Coun. Amanda McDougall was scheduled to speak at the standing committee on citizenship and immigration

Cape Breton Regional Municipality councillor Amanda McDougall (Norma Jean MacPhee/CBC)

A Cape Breton councillor invited to address a parliamentary committee about a new immigration program is expressing frustration over a Conservative MP's filibuster that prevented her from speaking.

Coun. Amanda McDougall, who represents District 8 of the Cape Breton Regional Municipality, was asked to appear before the standing committee on citizenship and immigration in Ottawa about a pilot program to bring immigrants to Atlantic Canada.

But McDougall said she didn't get a chance to speak because of a filibuster by Alberta MP Michelle Rempel, the Tory immigration critic, that lasted for more than an hour until the committee adjourned.

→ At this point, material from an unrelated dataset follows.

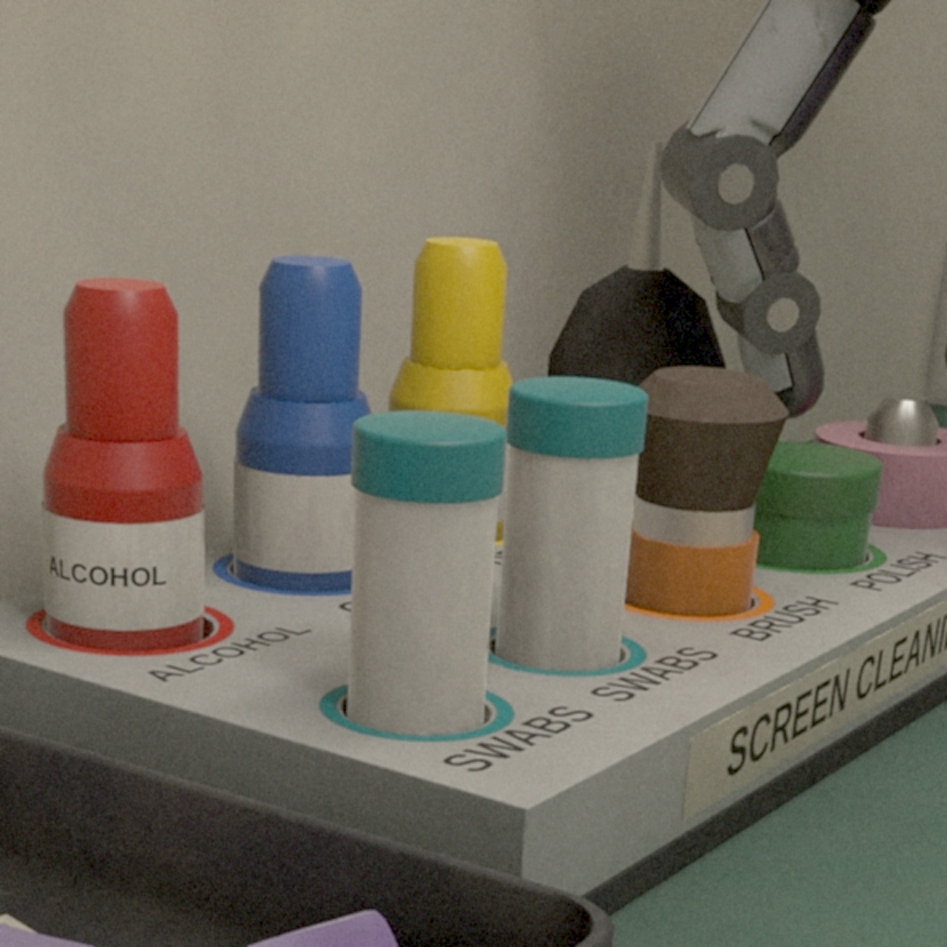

"The worst part is, there was myself and several other witnesses who were going to speak to this," said McDougall, the former manager of immigration partnerships at Cape Breton University.

"What a waste. These people are coming from all over Atlantic Canada who spent time preparing. Unfortunately, that's part of the process, but wow, it was really shocking."

Rempel 'wasted tons of time'

McDougall said Rempel, the MP for Calgary Nose Hill, "wasted tons of time" by reading old newspaper articles line by line. 

Rempel spent most of her time challenging the immigration minister to appear before the committee to answer questions on Bill C-6, said McDougall.

The overhaul of the Citizenship Act seeks to reverse reforms brought in by the previous Conservative government.

McDougall said she doesn't know if she will be given another opportunity to appear before the committee.

Program important to Cape Breton

The councillor had been expected to speak about the importance of immigration to Cape Breton's economy.

The immigration pilot program could attract an additional 800 immigrants to Nova Scotia each year, above the current cap of 1,300.

"In a time when our population continues to decline, we have an aging population, this program is so important," said McDougall.

"I don't mean to sound dramatic, but it was so essential that the voice of Cape Breton be heard. I'm so disappointed in how the session went."